La complexification des relations commerciales entre les consommateurs et les entreprises, notamment depuis le développement des Nouvelles Technologies de l'Information et de la Communication, place les consommateurs et les citoyens en position de faiblesse en cas de litige. Or, les abus commis par les entreprises, comme les ententes sur les prix ou encore les clauses abusives, causent un préjudice qui n’est pratiquement jamais réparé. En effet, la lourdeur, le coût de la procédure, et la faiblesse des montants en jeu, découragent souvent nos concitoyens d’intenter une procédure pour faire respecter leur droit.

Pourtant, en se groupant et en agissant par l'intermédiaire d'une association, ces derniers pourraient se défendre plus efficacement, mais le droit français actuel ne permet pas. S’il existe, depuis l'adoption de la loi du 18 janvier 1992, une action en représentation conjointe qui donne à une association le pouvoir de défendre les consommateurs collectivement, celle-ci comprend des rigidités telles qu’elle n’est pratiquement pas utilisée aujourd’hui, ce qui place les entreprises en situation de quasi-impunité.

Aussi était-il nécessaire de réfléchir aux moyens d'améliorer l’action en représentation conjointe afin de renforcer l’effectivité du droit de la consommation.

Les sénateurs socialistes Nicole Bricq et Richard Yung ont donc constitué un groupe de travail sur le recours collectif. Au terme d’une vingtaine d’auditions et d’une analyse approfondie de droit comparé, ils ont dégagé les principaux points de procédures qui pouvaient être améliorés. L’objectif de la proposition de loi déposée ce 20 avril 2006 est de remplacer l’action en représentation conjointe par le recours collectif.

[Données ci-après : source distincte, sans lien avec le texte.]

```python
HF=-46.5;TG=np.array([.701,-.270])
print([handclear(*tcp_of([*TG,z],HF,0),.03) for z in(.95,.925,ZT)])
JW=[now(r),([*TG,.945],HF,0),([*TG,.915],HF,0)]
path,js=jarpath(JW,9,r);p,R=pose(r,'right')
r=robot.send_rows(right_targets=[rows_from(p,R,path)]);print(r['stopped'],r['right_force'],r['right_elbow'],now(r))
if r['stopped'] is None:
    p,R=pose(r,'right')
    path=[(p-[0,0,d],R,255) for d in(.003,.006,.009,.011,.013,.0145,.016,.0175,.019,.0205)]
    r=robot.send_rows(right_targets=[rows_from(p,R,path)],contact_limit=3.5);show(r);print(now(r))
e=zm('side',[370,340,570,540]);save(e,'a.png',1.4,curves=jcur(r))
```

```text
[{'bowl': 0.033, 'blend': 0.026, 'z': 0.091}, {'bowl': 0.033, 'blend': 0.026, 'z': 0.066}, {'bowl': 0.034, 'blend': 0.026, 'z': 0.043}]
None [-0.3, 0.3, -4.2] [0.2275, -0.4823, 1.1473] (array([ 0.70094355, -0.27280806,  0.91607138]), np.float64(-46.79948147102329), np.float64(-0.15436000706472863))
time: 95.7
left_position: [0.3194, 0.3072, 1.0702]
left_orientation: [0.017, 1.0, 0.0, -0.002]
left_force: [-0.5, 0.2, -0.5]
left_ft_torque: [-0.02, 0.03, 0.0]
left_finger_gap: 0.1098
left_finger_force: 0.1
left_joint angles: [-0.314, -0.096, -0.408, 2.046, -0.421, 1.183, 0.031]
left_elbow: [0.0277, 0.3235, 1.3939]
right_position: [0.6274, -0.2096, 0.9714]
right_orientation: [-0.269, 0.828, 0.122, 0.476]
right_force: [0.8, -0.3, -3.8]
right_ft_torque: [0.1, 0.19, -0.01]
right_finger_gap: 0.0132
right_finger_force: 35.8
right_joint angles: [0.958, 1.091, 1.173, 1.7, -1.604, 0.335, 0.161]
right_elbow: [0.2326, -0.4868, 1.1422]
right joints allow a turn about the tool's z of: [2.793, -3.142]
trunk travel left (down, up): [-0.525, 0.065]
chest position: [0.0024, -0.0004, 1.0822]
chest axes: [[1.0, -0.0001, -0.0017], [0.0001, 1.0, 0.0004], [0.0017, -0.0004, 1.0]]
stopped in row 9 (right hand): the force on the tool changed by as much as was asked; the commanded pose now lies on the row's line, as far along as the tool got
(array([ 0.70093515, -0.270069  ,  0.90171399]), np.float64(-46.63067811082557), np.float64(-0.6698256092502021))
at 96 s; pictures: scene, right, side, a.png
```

Ainsi, la proposition de loi instaure le recours collectif en deux phases. Dans un premier temps, un juge d’instance examine si le recours est recevable, c’est-à-dire s’il est justifié et s’il existe bien une faute, un préjudice collectif, et un lien de causalité. Dans un deuxième temps le jugement s’applique à toutes les victimes qui auraient expressément manifesté leur volonté de participer au recours collectif. Pour éviter des recours intempestifs, seules des associations agréées (on en compte actuellement 18) peuvent déposer le recours. La publicité des recours est autorisée afin de rechercher toutes les victimes potentielles. Ces mêmes associations sont chargées de la répartition des répartitions entre les victimes.

L’introduction du recours collectif en droit français améliore le droit de l’action en responsabilité civile en s’inspirant des législations étrangères dont elle a gommé les excès. L’utilisation du recours collectif est une chance pour nos concitoyens qui seront ainsi mieux défendus. Les socialistes se sont toujours battus pour la conquête de nouveaux droits : le recours collectif en est un.